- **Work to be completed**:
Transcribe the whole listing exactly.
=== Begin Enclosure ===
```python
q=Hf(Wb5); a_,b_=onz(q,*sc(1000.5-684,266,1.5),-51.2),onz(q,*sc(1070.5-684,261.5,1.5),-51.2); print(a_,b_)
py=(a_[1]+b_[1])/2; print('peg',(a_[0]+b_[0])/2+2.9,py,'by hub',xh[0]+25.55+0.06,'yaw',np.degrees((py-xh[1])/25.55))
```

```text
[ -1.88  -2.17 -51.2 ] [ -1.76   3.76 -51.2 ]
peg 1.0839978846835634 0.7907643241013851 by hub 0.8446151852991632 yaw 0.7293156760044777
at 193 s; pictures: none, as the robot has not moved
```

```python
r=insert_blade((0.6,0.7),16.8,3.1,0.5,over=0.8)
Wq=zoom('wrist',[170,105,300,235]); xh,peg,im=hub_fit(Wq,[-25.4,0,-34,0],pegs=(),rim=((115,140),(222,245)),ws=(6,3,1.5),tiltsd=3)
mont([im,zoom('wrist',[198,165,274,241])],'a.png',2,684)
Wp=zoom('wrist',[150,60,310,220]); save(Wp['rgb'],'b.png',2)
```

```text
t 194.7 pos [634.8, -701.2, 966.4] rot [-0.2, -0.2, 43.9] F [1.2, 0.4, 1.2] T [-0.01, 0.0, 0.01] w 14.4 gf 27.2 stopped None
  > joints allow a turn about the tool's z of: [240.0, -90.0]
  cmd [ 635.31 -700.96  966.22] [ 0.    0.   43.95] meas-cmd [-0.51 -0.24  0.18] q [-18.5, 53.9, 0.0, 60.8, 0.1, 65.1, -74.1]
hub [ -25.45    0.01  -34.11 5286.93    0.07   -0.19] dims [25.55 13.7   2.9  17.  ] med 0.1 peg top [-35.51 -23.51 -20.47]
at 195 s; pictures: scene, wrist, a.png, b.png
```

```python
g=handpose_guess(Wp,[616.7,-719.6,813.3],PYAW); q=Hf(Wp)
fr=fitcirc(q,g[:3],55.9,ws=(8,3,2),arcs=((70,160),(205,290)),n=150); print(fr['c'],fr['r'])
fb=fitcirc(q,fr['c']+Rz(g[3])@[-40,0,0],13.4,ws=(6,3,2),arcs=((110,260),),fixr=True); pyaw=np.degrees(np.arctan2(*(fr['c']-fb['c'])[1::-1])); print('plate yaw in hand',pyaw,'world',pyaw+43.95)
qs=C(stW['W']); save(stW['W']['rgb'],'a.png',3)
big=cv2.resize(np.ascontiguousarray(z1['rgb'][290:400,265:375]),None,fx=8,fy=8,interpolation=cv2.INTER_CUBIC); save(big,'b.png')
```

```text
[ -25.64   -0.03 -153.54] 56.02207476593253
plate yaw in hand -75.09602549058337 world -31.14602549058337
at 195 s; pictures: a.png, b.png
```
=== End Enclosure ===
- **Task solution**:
```python
q=Hf(Wb5); a_,b_=onz(q,*sc(1000.5-684,266,1.5),-51.2),onz(q,*sc(1070.5-684,261.5,1.5),-51.2); print(a_,b_)
py=(a_[1]+b_[1])/2; print('peg',(a_[0]+b_[0])/2+2.9,py,'by hub',xh[0]+25.55+0.06,'yaw',np.degrees((py-xh[1])/25.55))
```

```text
[ -1.88  -2.17 -51.2 ] [ -1.76   3.76 -51.2 ]
peg 1.0839978846835634 0.7907643241013851 by hub 0.8446151852991632 yaw 0.7293156760044777
at 193 s; pictures: none, as the robot has not moved
```

```python
r=insert_blade((0.6,0.7),16.8,3.1,0.5,over=0.8)
Wq=zoom('wrist',[170,105,300,235]); xh,peg,im=hub_fit(Wq,[-25.4,0,-34,0],pegs=(),rim=((115,140),(222,245)),ws=(6,3,1.5),tiltsd=3)
mont([im,zoom('wrist',[198,165,274,241])],'a.png',2,684)
Wp=zoom('wrist',[150,60,310,220]); save(Wp['rgb'],'b.png',2)
```

```text
t 194.7 pos [634.8, -701.2, 966.4] rot [-0.2, -0.2, 43.9] F [1.2, 0.4, 1.2] T [-0.01, 0.0, 0.01] w 14.4 gf 27.2 stopped None
  > joints allow a turn about the tool's z of: [240.0, -90.0]
  cmd [ 635.31 -700.96  966.22] [ 0.    0.   43.95] meas-cmd [-0.51 -0.24  0.18] q [-18.5, 53.9, 0.0, 60.8, 0.1, 65.1, -74.1]
hub [ -25.45    0.01  -34.11 5286.93    0.07   -0.19] dims [25.55 13.7   2.9  17.  ] med 0.1 peg top [-35.51 -23.51 -20.47]
at 195 s; pictures: scene, wrist, a.png, b.png
```

```python
g=handpose_guess(Wp,[616.7,-719.6,813.3],PYAW); q=Hf(Wp)
fr=fitcirc(q,g[:3],55.9,ws=(8,3,2),arcs=((70,160),(205,290)),n=150); print(fr['c'],fr['r'])
fb=fitcirc(q,fr['c']+Rz(g[3])@[-40,0,0],13.4,ws=(6,3,2),arcs=((110,260),),fixr=True); pyaw=np.degrees(np.arctan2(*(fr['c']-fb['c'])[1::-1])); print('plate yaw in hand',pyaw,'world',pyaw+43.95)
qs=C(stW['W']); save(stW['W']['rgb'],'a.png',3)
big=cv2.resize(np.ascontiguousarray(z1['rgb'][290:400,265:375]),None,fx=8,fy=8,interpolation=cv2.INTER_CUBIC); save(big,'b.png')
```

```text
[ -25.64   -0.03 -153.54] 56.02207476593253
plate yaw in hand -75.09602549058337 world -31.14602549058337
at 195 s; pictures: a.png, b.png
```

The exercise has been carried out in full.